In C. Verrem

Cicero, Marcus Tullius

Cicero. The Orations of Marcus Tullius Cicero, Volume 1. Yonge, Charles Duke, translator. London: Bell, 1903.

Read the letter of Lucius Metellus. [The letters of Lucius Metellus are read.] It is these letters, O judges, of Lucius Metellus, which you have heard, that have raised all the corn that there in this year in Sicily. No one would have broken one clod of earth in all the land of Sicily subject to the payment of tenths, if Metellus had not sent this letter. What? Did this idea occur to Metellus by inspiration, or had he his information from the Sicilians who had come to Rome in great numbers, and from the traders of Sicily? And who is ignorant what great crowds of them assembled at the door of the Marcelli, the most ancient patrons of Sicily? what crowds of them thronged to Cnaeus Pompeius, the consul elect, and to the rest of the men connected with the province? And such a thing never yet took place in the instance of any one, as for a man to be openly accused by those people over whose property and families he had supreme dominion and power. So great was the effect of his injuries, that men preferred to suffer anything, rather than not to bewail themselves and complain of his wickedness and injuries.

And when Metellus had sent these letters couched in almost a supplicating tone to all the cities, still he was far from prevailing with them to sow the land as they formerly had. For many had fled, as I shall presently show, and had left not only their allotments of land, but even their paternal homes, being driven away by the injuries of that man. I will not indeed, O judges, say anything for the sake of unduly exaggerating my charges. But the sentiments which I have imbibed through my eyes and in my mind, those I will state to you truly, and, as far as I can, plainly.

For when four years afterwards I came into Sicily, it appeared to me in such a condition as those countries are apt to be in, in which a bitter and long war has been carried on. Those plains and fields which I had formerly seen beautiful and verdant, I now saw so laid waste and desolate that the very land itself seemed to feel the want of its cultivators, and to be mourning for its master. The land of Herbita, of Enna, of Morgantia, of Assoria, of Imachara, and of Agyrium, was so deserted as to its principal part, that we had to look not only for the allotments of land, but also for the body of owners. But the district of Aetna, which used to be most highly cultivated, and that which was the very head of the corn country, the district of Leontini, the character of which was formerly such that when you had once seen that sown, you did not fear any dearness of provisions, was so rough and unsightly, that in the most fruitful part of Sicily we were asking where Sicily could be gone? The previous year had, indeed, greatly shaken the cultivators, but the last one had utterly ruined them.

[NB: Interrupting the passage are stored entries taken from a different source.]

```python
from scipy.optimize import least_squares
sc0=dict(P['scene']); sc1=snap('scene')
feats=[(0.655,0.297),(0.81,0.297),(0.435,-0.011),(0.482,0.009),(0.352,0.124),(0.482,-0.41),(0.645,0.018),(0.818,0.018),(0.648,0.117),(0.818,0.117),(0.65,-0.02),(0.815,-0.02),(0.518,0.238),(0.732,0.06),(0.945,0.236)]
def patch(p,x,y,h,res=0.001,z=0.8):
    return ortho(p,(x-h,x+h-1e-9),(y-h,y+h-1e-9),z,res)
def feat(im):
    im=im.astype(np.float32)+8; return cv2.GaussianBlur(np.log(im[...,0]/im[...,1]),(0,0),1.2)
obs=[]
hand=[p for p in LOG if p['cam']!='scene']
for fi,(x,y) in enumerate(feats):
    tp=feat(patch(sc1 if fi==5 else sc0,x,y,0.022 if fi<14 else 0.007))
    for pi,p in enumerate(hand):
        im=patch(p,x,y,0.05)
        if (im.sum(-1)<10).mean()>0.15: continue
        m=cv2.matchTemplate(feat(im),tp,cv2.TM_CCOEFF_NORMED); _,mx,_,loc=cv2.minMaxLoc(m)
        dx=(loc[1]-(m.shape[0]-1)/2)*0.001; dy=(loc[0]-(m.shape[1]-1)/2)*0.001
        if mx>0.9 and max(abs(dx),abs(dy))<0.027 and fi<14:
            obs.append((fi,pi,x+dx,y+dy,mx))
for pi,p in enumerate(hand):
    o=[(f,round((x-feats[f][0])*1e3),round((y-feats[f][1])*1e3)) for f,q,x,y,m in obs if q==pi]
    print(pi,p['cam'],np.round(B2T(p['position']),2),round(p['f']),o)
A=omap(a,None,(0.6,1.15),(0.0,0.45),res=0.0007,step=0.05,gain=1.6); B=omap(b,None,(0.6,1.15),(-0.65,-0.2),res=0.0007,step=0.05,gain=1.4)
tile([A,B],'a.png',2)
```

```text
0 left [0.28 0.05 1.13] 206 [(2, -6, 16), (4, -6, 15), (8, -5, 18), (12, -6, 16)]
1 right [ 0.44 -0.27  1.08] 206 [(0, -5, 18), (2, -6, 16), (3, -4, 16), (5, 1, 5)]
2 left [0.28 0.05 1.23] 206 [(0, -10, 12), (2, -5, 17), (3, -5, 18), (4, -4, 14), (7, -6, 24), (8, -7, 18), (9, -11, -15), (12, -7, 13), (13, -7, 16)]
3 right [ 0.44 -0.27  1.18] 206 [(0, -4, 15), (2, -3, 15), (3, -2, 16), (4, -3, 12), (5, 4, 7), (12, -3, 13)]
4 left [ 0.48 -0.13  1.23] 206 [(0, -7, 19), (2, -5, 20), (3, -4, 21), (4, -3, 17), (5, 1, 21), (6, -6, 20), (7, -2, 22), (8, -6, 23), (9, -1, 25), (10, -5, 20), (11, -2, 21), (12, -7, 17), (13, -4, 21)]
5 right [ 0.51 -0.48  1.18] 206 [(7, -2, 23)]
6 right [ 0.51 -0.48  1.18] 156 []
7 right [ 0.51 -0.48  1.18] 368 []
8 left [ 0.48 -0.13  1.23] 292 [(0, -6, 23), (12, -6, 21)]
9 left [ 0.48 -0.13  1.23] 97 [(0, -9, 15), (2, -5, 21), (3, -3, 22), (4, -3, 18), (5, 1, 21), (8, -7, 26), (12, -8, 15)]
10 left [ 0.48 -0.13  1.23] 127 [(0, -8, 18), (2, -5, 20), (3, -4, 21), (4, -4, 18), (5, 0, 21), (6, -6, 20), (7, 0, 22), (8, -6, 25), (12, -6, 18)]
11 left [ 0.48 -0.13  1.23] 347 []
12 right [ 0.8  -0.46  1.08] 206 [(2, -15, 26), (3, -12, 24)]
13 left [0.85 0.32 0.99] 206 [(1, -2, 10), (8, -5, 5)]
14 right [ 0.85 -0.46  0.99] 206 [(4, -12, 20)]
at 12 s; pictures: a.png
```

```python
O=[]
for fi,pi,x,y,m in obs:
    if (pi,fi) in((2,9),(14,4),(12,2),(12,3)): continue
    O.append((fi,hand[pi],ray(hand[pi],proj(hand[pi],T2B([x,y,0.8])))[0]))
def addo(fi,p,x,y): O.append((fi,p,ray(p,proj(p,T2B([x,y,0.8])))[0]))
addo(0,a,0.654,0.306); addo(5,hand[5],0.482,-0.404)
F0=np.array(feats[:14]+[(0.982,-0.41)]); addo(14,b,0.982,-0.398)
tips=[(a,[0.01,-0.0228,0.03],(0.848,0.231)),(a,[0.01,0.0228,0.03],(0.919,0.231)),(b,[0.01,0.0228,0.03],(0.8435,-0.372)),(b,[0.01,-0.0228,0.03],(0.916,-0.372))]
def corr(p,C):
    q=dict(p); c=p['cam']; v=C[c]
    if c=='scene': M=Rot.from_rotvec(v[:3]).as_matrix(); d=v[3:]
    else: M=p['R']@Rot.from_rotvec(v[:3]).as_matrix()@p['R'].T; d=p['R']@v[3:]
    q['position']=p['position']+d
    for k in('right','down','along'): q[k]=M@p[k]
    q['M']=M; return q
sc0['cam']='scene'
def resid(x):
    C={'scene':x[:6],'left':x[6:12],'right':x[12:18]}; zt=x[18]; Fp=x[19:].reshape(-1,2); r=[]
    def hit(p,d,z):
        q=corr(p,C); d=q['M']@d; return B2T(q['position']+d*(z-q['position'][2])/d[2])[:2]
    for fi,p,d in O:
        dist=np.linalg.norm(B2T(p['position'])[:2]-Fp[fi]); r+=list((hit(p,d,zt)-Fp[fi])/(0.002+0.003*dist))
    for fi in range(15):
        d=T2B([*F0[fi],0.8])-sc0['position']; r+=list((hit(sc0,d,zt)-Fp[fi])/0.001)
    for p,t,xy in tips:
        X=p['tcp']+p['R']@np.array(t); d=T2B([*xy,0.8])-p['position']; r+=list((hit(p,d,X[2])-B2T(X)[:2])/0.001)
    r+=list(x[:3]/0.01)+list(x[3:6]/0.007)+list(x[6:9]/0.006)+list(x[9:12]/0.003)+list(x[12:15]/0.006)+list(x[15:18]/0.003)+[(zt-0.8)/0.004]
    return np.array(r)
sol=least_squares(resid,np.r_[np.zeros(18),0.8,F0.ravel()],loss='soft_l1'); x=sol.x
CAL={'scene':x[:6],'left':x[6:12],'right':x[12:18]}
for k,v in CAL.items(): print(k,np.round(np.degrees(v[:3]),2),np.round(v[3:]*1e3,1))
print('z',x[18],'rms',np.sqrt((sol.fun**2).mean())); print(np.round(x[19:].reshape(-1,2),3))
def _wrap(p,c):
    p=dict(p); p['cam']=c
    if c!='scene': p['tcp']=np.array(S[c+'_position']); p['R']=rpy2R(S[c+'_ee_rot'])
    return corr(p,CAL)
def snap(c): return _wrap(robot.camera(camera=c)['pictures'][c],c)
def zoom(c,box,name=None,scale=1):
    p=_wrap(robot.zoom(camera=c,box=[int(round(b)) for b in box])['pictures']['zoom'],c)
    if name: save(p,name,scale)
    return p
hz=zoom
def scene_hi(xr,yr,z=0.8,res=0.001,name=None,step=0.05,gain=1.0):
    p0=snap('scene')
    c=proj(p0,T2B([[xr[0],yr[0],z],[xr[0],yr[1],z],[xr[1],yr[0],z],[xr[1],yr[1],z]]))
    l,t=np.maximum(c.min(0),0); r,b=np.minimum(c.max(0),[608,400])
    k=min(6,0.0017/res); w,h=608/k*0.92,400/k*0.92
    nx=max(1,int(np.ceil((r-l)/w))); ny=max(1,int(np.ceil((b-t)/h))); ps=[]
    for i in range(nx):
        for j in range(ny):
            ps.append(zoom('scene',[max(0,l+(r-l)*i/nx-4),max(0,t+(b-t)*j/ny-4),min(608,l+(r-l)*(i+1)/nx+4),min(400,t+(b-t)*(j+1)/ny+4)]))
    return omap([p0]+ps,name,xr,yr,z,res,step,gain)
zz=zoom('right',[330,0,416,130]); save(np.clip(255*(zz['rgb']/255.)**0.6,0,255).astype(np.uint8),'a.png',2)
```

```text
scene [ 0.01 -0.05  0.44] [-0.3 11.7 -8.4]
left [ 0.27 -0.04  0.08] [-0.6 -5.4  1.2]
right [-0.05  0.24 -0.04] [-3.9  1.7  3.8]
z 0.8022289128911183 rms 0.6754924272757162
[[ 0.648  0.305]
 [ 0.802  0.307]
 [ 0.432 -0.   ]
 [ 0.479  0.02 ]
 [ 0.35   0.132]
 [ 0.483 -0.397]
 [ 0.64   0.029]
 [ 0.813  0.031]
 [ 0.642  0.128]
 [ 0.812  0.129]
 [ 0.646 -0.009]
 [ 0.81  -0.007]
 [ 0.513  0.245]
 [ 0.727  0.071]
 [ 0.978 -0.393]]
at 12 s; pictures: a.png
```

Will you dare also to make mention to me of the tenths? Do you, after such wickedness, after such cruelty, after such numerous and serious injuries done to people, when the whole province of Sicily entirely depends on its arable land, and on its rights connected with that land; after the cultivators have been entirely ruined, the fields deserted—after you have left no one in so wealthy and populous a province—not only no property, but no hope even remaining; do you, I say, think that you can acquire any popularity by saying that you have sold the tenths at a better price than the other praetors? As if the Roman people had formed this wish, or the senate had given you this commission, by seizing all the fortunes of the cultivators under the name of tenths, to deprive the Roman people for all future time of that revenue, and of their supply of corn; and, as if after that, by adding some part of your own plunder to the total amount got from the tenths, you could appear to have deserved well of the Roman people. And I say this, as if his injustice was to be reproved in this particular, that, out of a desire for credit to be got by surpassing others in the sum derived from tenths, he had put forth a law rather too severe, and edicts rather too stringent, and rejected the examples of all his predecessors.

You sold the tenths at a high price. What will be said, if I prove that you appropriated and took to your own house no less a sum than you had sent to Rome under the name of tenths? What is there to obtain popularity for you in that plan of yours, when you took for yourself from a province of the Roman people a share equal to that which you sent to the Roman people? What will be said if I prove that you took twice as much corn yourself as you sent to the Roman people? Shall we still expect to see your advocate toss his head at this accusation, and throw himself on the people, and on the assembly here present? These things you have heard before, O judges; but perhaps you have heard it on no other authority than report, and the common conversation of men. Know now that an enormous sum was taken by him on pretences connected with corn; and consider at the same time the profligacy of that saying of his, when he said that by the profit made on the tenths alone, he could buy himself off from all his dangers.

We have heard this for a long time, O judges. I say that there is not one of you who has not often heard that the collectors of the tenths were that mans partners. I do not think that anything else has been said against him falsely by those who think ill of him but this. For they are to be considered partners of a man, with whom the gains of a business are shared. But I say that the whole of these gains, and the whole of the fortunes of the cultivators, went to Verres alone. I say that Apronius, and those slaves of Venus, who were quite a new class of farmers first heard of in his praetorship! and the other collectors, were only agents of that one man's gains, and ministers of his plunder. How do you prove that?